Letter to the Times Higher Education, 5 March 2009

Sense About Science is annoyed with Times Higher Education for mentioning that Vivian Moses, who contributed to its booklet on GM, heads a biotech industry-funded lobby group. It says this is not a paid position so it is not a vested interest. Yet in your article Moses himself says that, if he had been asked, he would have mentioned it.

Moses is also part of the Scientific Alliance, as are several of Sense About Science’s scientific advisers, not to mention one or two of the other contributors to the GM booklet.

The Scientific Alliance is an industry-funded lobby group that openly promotes climate change denial – a topic on which Sense About Science has done almost nothing proactive to challenge the sceptics. Is this something else that shouldn’t be mentioned?

And when it comes to vested interests, what about Sense About Science itself? Times Higher Education refers to it simply as a “charity”, but a quick glance at the last accounts it lodged with the Charity Commission shows all the substantial sums from its named donors came from life science, pharma, big oil and mobile phone companies – funnily enough, the very industries whose interests it defends against their critics.

Sense About Science complains that some of these links make no difference to its views.
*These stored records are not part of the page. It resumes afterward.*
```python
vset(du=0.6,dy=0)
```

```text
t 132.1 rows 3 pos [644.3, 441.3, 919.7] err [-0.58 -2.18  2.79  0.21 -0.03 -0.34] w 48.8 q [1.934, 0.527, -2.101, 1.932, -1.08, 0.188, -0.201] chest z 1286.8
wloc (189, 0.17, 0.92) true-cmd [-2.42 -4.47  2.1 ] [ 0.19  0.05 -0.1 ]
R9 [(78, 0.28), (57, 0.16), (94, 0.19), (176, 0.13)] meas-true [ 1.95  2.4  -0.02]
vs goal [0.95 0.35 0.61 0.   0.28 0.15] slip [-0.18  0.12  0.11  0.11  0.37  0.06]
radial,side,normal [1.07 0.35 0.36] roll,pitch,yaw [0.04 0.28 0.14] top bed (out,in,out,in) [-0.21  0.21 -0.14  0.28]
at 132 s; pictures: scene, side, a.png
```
Is this a scientific view? It is certainly contrary to a rash of recent research published in the British Medical Journal and Nature, among other places, which found that the corporate funding of scientific research can skew the results.

In view of such potential problems, transparency is vital if we are to establish the line between promoting “good science and evidence for the public” and something more akin to public relations for vested interests.